The first question is whether or not to ‘bank’ the relief by passing qualifying assets to the next generation now with the benefit of the relief rather than waiting until the donor’s death or some future date with the risk that BPR may not be available. Banking BPR can be relatively straightforward to achieve by a straightforward gift, although care must be taken to ensure that there is no reservation of benefit by the donor. If, as is often the case, the donor is happy to no longer benefit from the property gifted but wishes to retain control, trusts can provide an effective solution. The commercial difficulty here lies not so much in preserving BPR, but in weighing up this advantage against others. For example, a gift now may not give rise to an immediate CGT charge if the gain is held over. Instead when the recipient sells the assets, subject to the availability of other reliefs, they will pay CGT on the increase in value from when the donor acquired the asset and not just the increase in value whilst they owned it. However, if the asset passes to the recipient on death, its value is uplifted to market value, and therefore all of the taxable gain up to the point of death is wiped out and the asset can be sold CGT free, if sold shortly thereafter. In the same way, there are implications for other tax planning that need to be considered – the availability of Business Asset Disposal Relief, the efficient extraction of cash from a company etc. On the other hand delaying the gift may mean equally severe constraints in preserving the BPR – avoiding investments, monitoring surplus cash and controlling its use, avoiding contracts for sale hidden in shareholders agreements, merging or demerging businesses etc.

This brings me to my second question: whether or not to envelope investment property within a trading company or group. Any business that consists of “wholly or mainly” dealing in securities, stocks, and shares; or dealing in land and buildings will not qualify as a relevant business for BPR purposes. Conversely a company whose business consists of less than 50% of those activities may qualify. The test is a binary pass-or-fail, where failing means no BPR, and passing can mean full BPR. Businesses that deal with matters such as rental properties and land-intensive businesses such as car parks or bed and breakfasts should therefore be considered very carefully. However, assuming the 50% test can be met, the total value qualifies for relief with the exception of any assets not used for the purposes of the business. Here the test for excepted assets is concerned with the business (not the trade) of the company or group. For example if 49% of the business is the operating of a property rental business, that property investment portfolio might qualify for relief even though if held separately from the trading activity it would not. So do you seek certainty and remove or separate all assets that are not clearly used for the trade and thus secure relief on part or do you amalgamate the trading and investment businesses with the inherent risk of losing BPR on the whole but the possibility of extending the relief beyond the trade. The structuring of corporate groups and the location of properties used by the group for its trade or held as investments can therefore be critical in determining whether or not there is a qualifying business. Thorough review, formidable record keeping and ongoing advice are required for success.

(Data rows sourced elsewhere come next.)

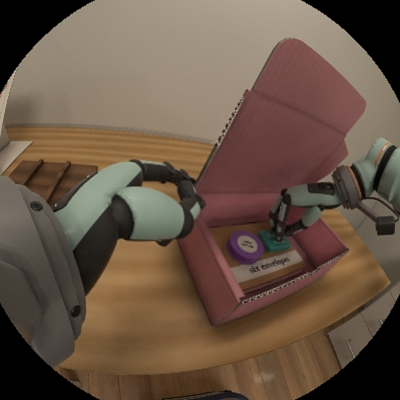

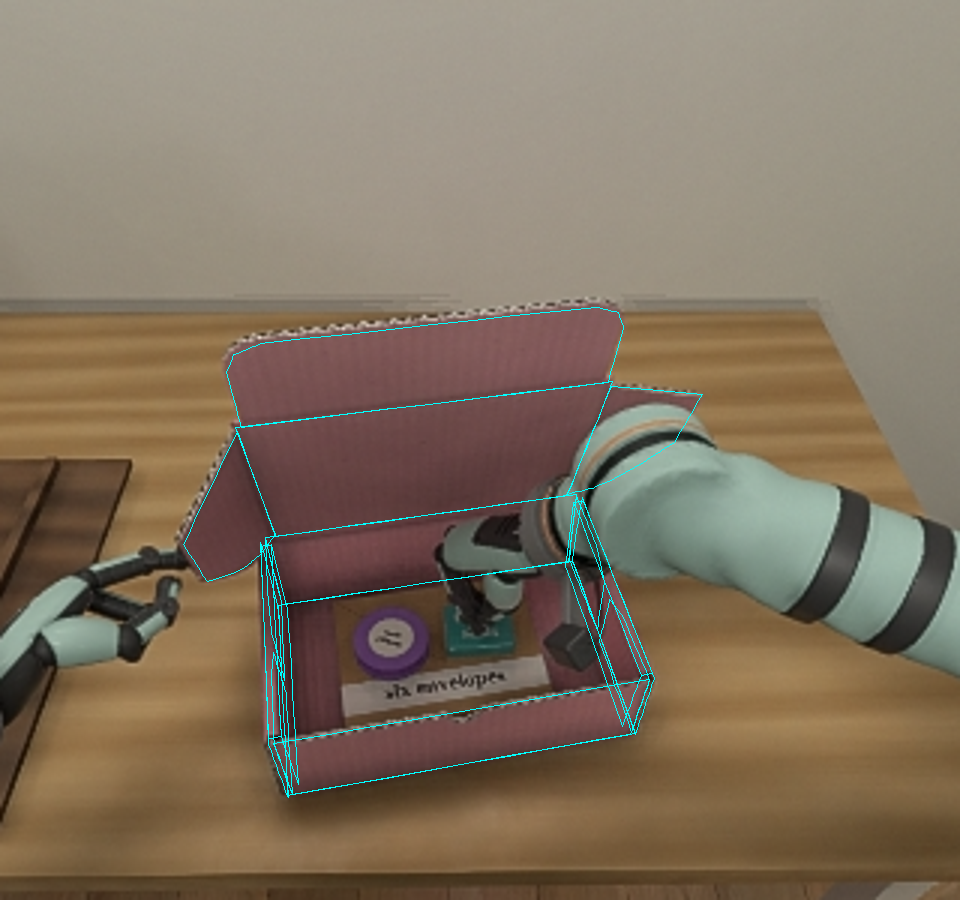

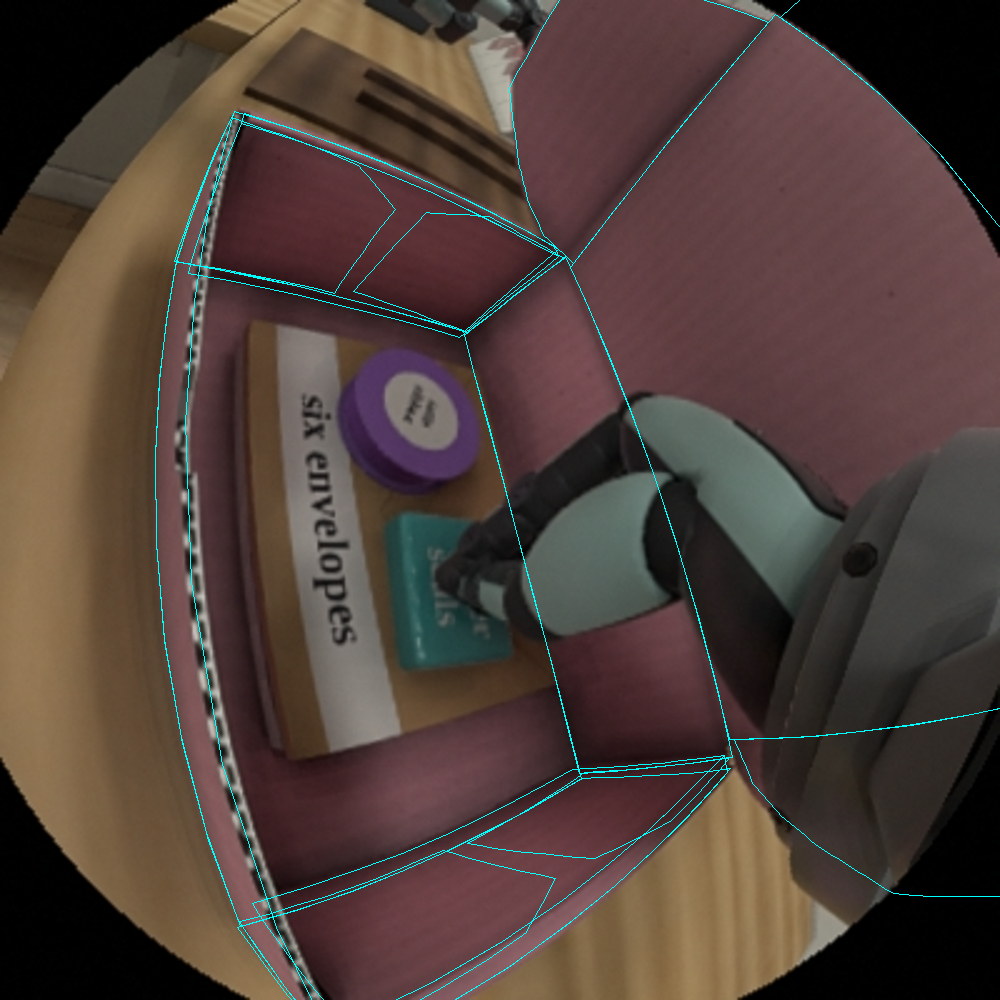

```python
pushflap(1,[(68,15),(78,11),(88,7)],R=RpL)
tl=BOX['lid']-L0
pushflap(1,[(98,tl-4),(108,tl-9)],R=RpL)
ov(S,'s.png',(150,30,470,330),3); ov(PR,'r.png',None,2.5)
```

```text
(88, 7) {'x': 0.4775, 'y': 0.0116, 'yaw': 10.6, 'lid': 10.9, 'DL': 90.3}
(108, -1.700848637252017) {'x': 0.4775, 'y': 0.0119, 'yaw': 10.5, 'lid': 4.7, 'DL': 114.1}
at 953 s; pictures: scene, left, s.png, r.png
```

In short, it is easy when successive Budgets make no changes to put off answering these questions. Nevertheless this relief has never been so advantageous and there are an increasing number who argue that this is unfair and unsustainable. Whatever your view, the key point now is to weigh up the options and either take full advantage of the relief while you can, or structure for the maximum advantage in the future while minimising risk of forfeiting this important relief.